Saturday, March 30, 2013

Abortion and the robot revolt

How heartwarming it was to watch five brave Con backbenchers rise up to defend Langley Con MP Mark Warawa's right to independent Steve-free abortion speech in the House of Commons. After years of having to recite member statements on whatever idiotic repetitive talking points the 30-somethings in the PMO assigned to them every day, this week the robots are revolting.

Con MP Brent Rathgeber : I would submit that if the House does not jealously protect the rights of members to bring forward matters of concern to their constituents and if it does not strictly enforce those rules, the roles of the private member, Parliament and ultimately democracy have all been equally compromised.

Really. You're just noticing this now?
And just like that it's no longer a matter of keeping the abortion debate on a constant low simmer in the House until we all get used to hearing womens' rights questioned there  - no, indeed our very democracy has been compromised if Con MPs aren't allowed to bring it up on a regular basis. 

Andrew Coyne has written two impassioned columns in as many days defending Warawa' right to speak. 
His Backbench revolt isn’t pro-life vs. pro-choice, it’s for the freedom of all MPs repeats some of the arguments he put forth in his 2008 column :
It's time to talk about abortion : This is not about abortion. This is about democracy 
and another one from a year ago :
The idea we can’t debate abortion is unworthy of a democratic country. 
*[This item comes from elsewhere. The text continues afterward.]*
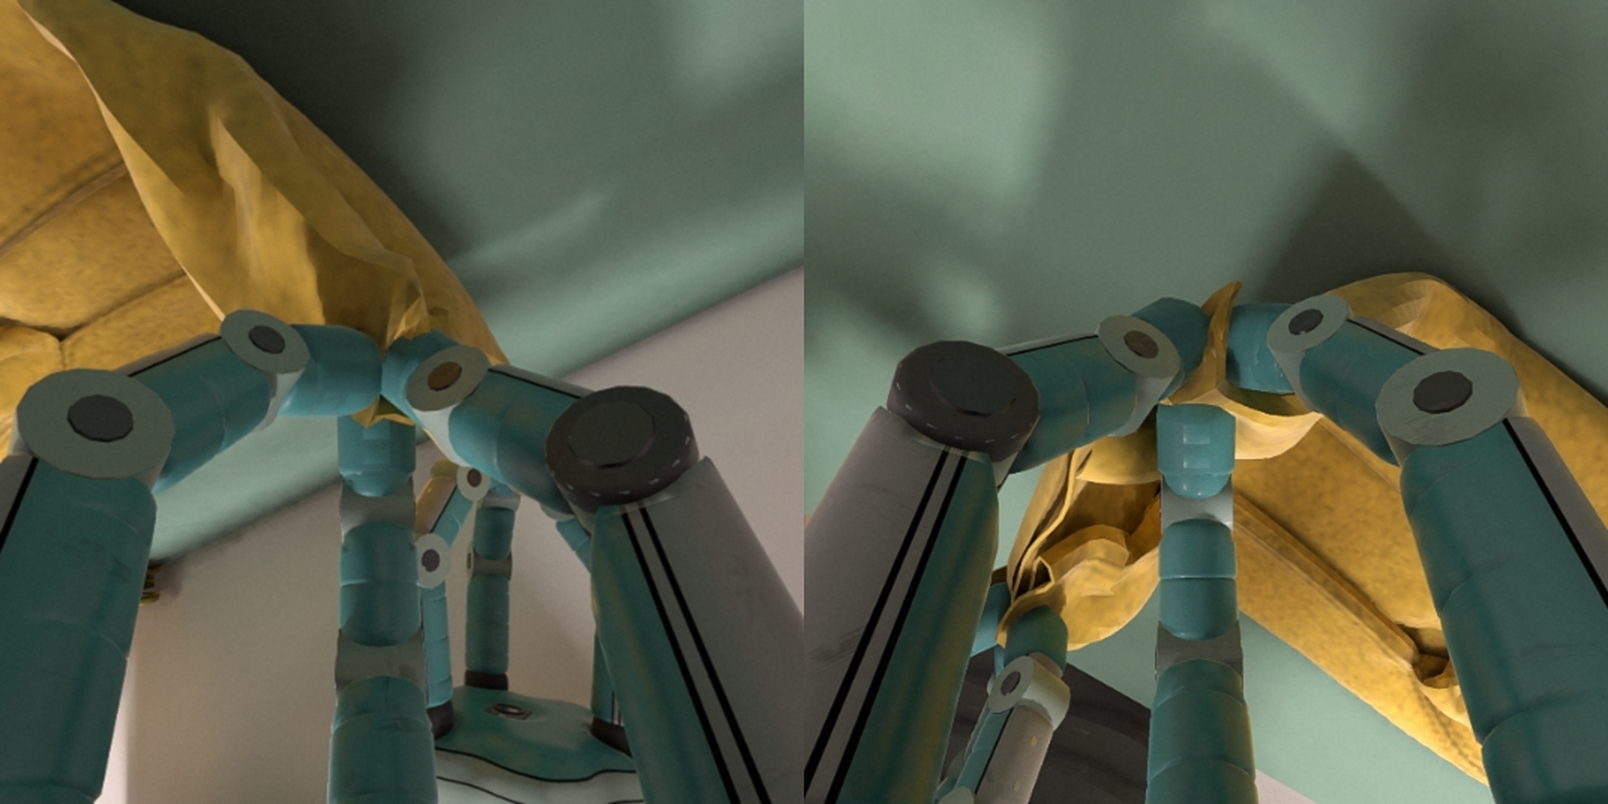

The five Con MPs bravely supporting Mark Warawa in his campaign to save the very soul of democracy are Brent Rathgeber, John Williamson, Stephen Woodworth, Kyle Seeback, and Leon Benoit.  And here, as a gentle reminder, are the answers three of them - Woodworth, Seeback, and Benoit - gave to the Campaign Life Coalition Candidate Evaluation election questionnaire in 2011 and 2008 :

Williamson, Steve's former communications director, and Rathgeber declined to answer the Campaign Life questionnaire but both voted in favor of Woodworth's alternative abortion ploy - Motion 312 - to study when life begins in the womb, along with 86 other Con MPs and one third of cabinet.
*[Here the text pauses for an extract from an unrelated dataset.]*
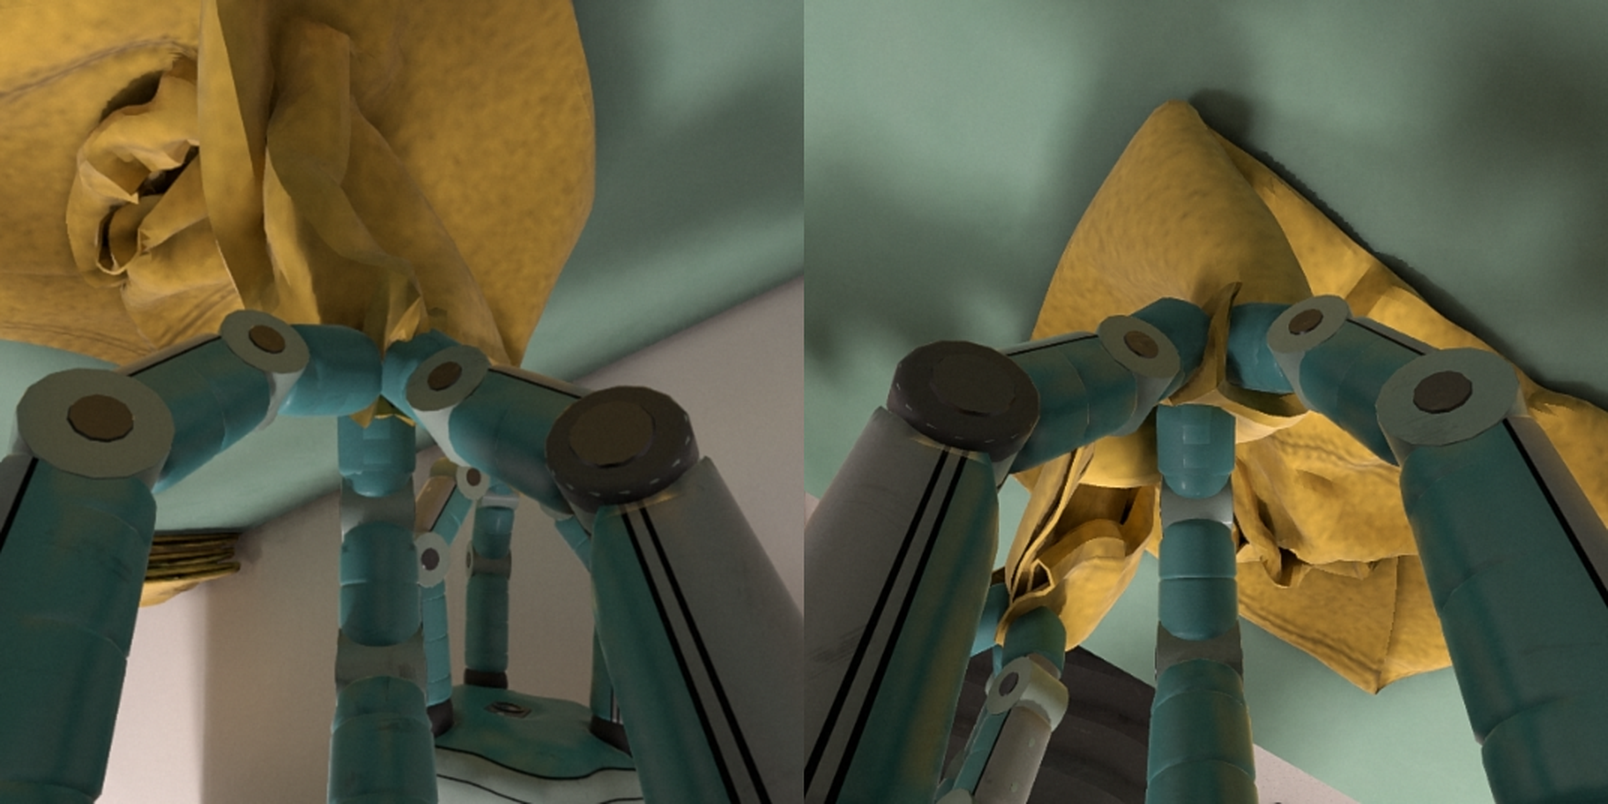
While there are principled reasons to support MPs' right to speak freely in the House, it is notable that of all the issues this government has made a point of muzzling of their MPs on, including this one in its various previous anti-choice disguises, suddenly we are being asked to put the right of MPs to speak their minds in the House ahead of women's rights as a point of principle, led by MPs who have already committed themselves to introducing anti-choice laws.

So are we looking at a Backbencher Spring here?             
Here's Warawa free speech supporter Con MP Leon Benoit immediately after the weekly caucus meeting with Steve the following day :



Nope, guess not. Looks like Steve muzzled the groundhogs for yet another spring.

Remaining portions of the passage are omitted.